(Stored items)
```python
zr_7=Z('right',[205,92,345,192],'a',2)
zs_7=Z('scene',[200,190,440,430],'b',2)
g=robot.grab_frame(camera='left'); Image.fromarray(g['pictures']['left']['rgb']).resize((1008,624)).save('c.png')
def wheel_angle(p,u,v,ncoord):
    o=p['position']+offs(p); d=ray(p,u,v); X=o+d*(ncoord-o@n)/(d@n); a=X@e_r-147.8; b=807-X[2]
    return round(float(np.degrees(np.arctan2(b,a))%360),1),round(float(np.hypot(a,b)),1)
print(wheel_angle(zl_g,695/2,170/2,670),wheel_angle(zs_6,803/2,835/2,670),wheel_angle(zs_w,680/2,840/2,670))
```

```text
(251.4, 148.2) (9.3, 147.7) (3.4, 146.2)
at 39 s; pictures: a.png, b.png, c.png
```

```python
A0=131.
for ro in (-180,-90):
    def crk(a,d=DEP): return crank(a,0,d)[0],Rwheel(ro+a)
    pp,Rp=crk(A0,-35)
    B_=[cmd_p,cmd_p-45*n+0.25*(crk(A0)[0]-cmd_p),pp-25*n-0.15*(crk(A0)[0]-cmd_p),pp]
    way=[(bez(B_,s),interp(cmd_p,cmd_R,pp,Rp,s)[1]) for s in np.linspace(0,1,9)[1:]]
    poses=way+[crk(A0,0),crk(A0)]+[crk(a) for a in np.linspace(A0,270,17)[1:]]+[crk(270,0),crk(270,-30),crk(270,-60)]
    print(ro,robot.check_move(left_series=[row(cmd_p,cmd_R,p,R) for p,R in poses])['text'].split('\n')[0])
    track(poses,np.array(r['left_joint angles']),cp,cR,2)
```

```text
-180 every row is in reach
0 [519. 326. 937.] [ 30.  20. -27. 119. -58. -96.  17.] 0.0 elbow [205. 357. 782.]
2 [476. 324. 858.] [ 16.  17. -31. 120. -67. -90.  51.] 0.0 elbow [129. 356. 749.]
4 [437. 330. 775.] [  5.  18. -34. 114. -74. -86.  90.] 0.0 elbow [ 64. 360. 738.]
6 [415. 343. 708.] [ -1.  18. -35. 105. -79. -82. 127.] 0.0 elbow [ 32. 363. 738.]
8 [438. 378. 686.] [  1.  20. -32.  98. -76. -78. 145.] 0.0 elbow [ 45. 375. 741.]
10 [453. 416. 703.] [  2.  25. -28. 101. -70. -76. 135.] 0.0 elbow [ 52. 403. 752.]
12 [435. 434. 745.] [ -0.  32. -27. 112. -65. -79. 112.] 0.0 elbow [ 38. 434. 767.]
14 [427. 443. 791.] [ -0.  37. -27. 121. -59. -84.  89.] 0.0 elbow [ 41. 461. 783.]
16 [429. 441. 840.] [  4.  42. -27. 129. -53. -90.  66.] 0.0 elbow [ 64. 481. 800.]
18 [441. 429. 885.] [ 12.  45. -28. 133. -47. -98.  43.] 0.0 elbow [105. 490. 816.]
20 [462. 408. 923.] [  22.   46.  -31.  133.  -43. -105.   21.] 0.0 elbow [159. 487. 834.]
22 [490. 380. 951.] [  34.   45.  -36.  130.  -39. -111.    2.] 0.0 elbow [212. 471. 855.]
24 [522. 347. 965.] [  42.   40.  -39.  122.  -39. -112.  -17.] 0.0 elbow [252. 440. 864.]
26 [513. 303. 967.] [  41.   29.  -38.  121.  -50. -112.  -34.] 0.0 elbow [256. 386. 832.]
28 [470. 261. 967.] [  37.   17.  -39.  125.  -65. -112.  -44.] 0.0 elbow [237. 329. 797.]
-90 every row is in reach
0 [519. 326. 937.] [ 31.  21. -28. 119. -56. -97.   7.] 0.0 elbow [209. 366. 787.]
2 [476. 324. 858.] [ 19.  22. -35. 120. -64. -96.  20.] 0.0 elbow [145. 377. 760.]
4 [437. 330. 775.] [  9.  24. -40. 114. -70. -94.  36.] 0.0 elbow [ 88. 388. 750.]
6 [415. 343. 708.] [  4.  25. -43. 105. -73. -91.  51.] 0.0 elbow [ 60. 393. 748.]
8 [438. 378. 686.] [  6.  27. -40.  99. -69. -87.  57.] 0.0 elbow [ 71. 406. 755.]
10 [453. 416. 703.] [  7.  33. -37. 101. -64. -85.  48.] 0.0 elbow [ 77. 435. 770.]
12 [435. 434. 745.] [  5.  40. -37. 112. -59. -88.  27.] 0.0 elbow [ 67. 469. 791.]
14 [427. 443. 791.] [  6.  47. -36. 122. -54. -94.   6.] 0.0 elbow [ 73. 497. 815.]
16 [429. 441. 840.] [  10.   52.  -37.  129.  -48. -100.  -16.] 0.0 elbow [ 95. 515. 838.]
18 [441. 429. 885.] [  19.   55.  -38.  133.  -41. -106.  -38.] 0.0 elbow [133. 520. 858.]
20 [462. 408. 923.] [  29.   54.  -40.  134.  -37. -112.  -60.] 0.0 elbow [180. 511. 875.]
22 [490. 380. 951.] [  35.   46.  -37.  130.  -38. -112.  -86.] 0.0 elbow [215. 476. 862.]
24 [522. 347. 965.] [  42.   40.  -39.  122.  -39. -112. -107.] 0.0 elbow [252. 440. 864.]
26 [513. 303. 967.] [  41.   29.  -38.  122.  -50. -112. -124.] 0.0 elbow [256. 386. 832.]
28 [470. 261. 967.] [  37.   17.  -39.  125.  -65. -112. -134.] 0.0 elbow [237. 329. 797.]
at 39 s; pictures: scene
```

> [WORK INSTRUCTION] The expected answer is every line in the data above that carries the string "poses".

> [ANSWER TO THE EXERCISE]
    poses=way+[crk(A0,0),crk(A0)]+[crk(a) for a in np.linspace(A0,270,17)[1:]]+[crk(270,0),crk(270,-30),crk(270,-60)]
    print(ro,robot.check_move(left_series=[row(cmd_p,cmd_R,p,R) for p,R in poses])['text'].split('\n')[0])
    track(poses,np.array(r['left_joint angles']),cp,cR,2)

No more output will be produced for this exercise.